CHANDAN KHANNA/AFP/Getty Images

This morning, a new NASA mission launched toward one of the Solar System’s strangest residents.

Asteroid 16 Psyche is a metal-rich object that may be a remnant of an ancient collision that rendered the heart of a now-dead planet bare. Or, it signals that the Solar System used to be more peculiar than once thought, with Psyche having grown out from a particularly metal-rich pocket. Astronomers don’t know much about this oddity in the asteroid belt between Mars and Jupiter, a distance about three times farther than Earth is from the Sun.

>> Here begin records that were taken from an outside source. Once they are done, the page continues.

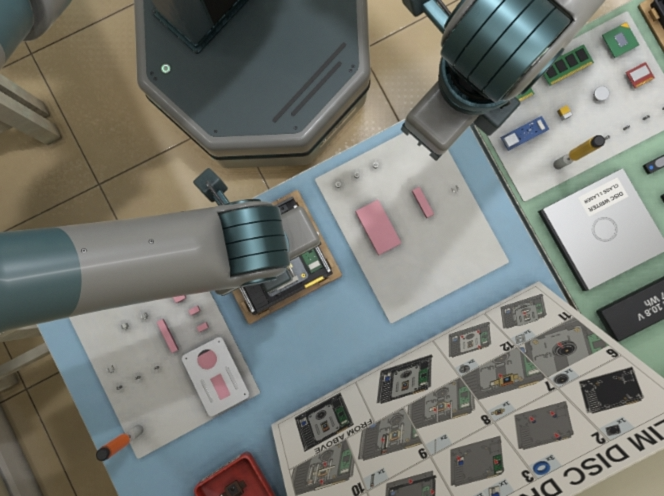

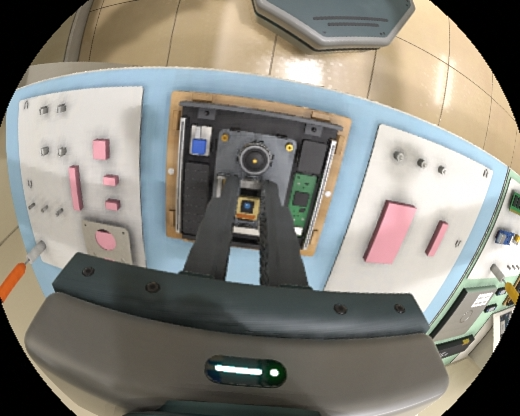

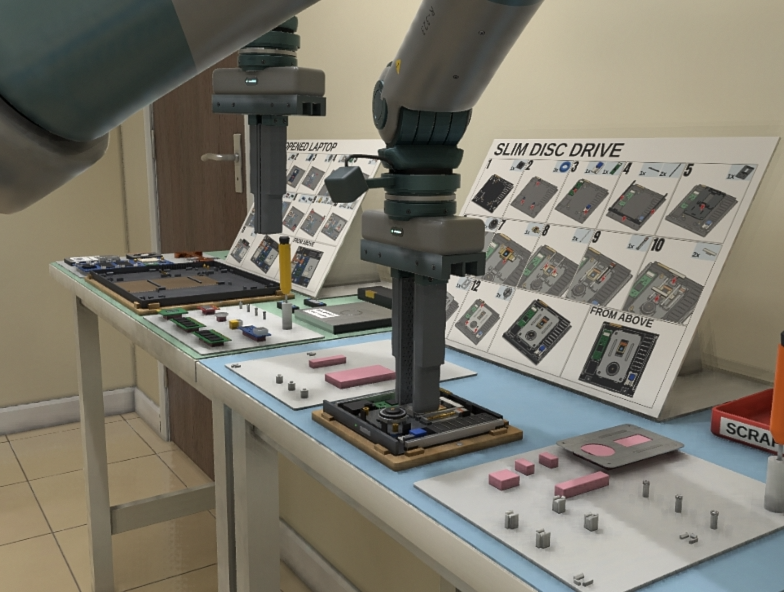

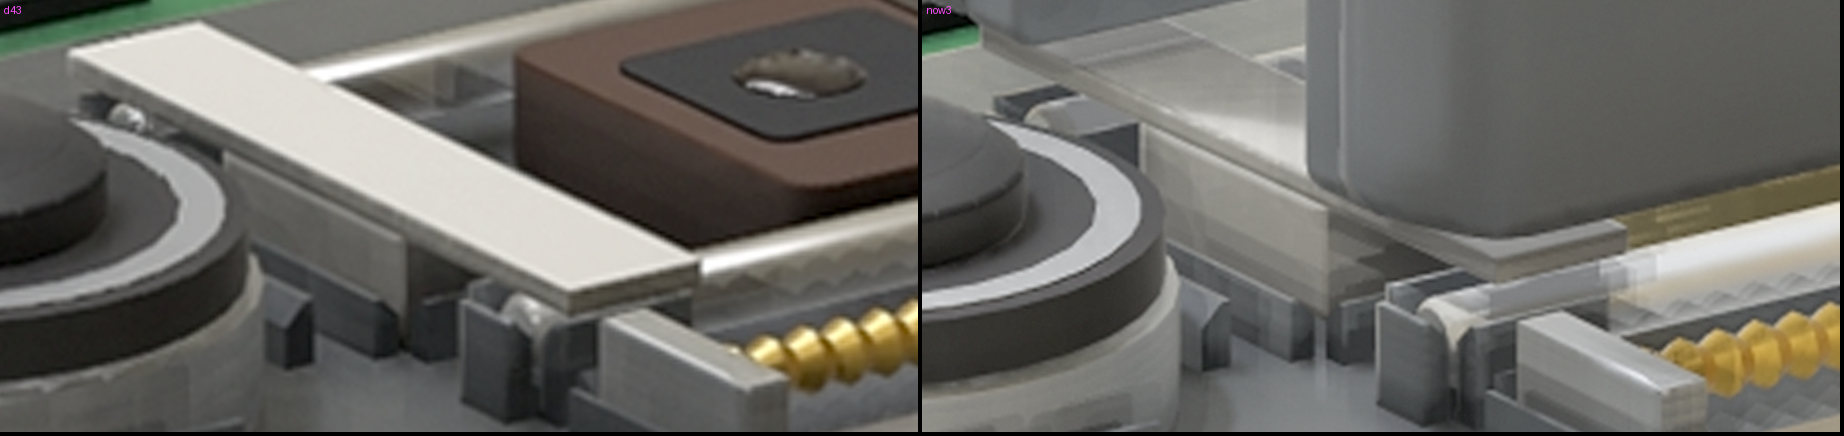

After a delay last week due to weather conditions, NASA’s Psyche spacecraft set sail toward the metal-rich asteroid. The mission launched on Friday at 10:19 a.m. Eastern time from Launch Complex 39A at NASA’s Kennedy Space Center in Cape Canaveral, Florida, atop a SpaceX Falcon Heavy rocket.

Its next major maneuver is to unfurl its cross-shaped solar panels. This takes place an hour after launch, and each wing will take a little more than seven minutes to deploy and latch into place. When they are fully deployed, the spacecraft will reach the size of a singles tennis court.

Where is the spacecraft going?

Then, the spacecraft settles into its six-year journey to asteroid Psyche. The asteroid's distance from the Sun is about 235 million to 309 million miles, But the probe will travel 2.5 billion miles through the Solar System to reach it, cruising in an ever-expanding spiral and hopscotching on Mars’ gravity to speed up and set its trajectory.

When the spacecraft finally enters orbit around asteroid Psyche, the trio of instruments onboard will collect data from various altitudes, ranging from 400 miles and getting up-close to just around 47 miles above the asteroid’s surface, which Nicky Fox, associate administrator for NASA’s science directorate, called “freaking cool!”

An artist’s illustration of NASA’s Psyche spacecraft as it approaches the asteroid Psyche. The mission launched this morning and will arrive at the asteroid in 2029.

NASA/JPL-Caltech/ASU

Why is NASA Studying Asteroids Like Psyche?

Psyche is one of several active asteroid-centric missions at NASA. The space agency witnessed the descent of samples from asteroid Bennu on September 24, the first time it had attained such a dusty prize.

The OSIRIS-REx spacecraft, which plucked this material, is now sailing towards Apophis, an intriguing asteroid that will fly near Earth in 2029. Another NASA mission called Lucy is flying through the Solar System towards a mysterious population of asteroids near Jupiter. Before it reaches its first of these so-called Trojan asteroids, it will visit asteroid Dinkinesh on November 1, 2023.

Studying these pieces of space rock helps scientists better understand the origins of the universe and what occurred as planets were forming. The asteroid Psyche is even more intriguing. Preliminary research suggests that it could be dense, and be abundant in iron. Scientists will have a better understanding of Psyche and what it could mean once they get a closer look. Unfortunately, they’ll have to wait until 2029.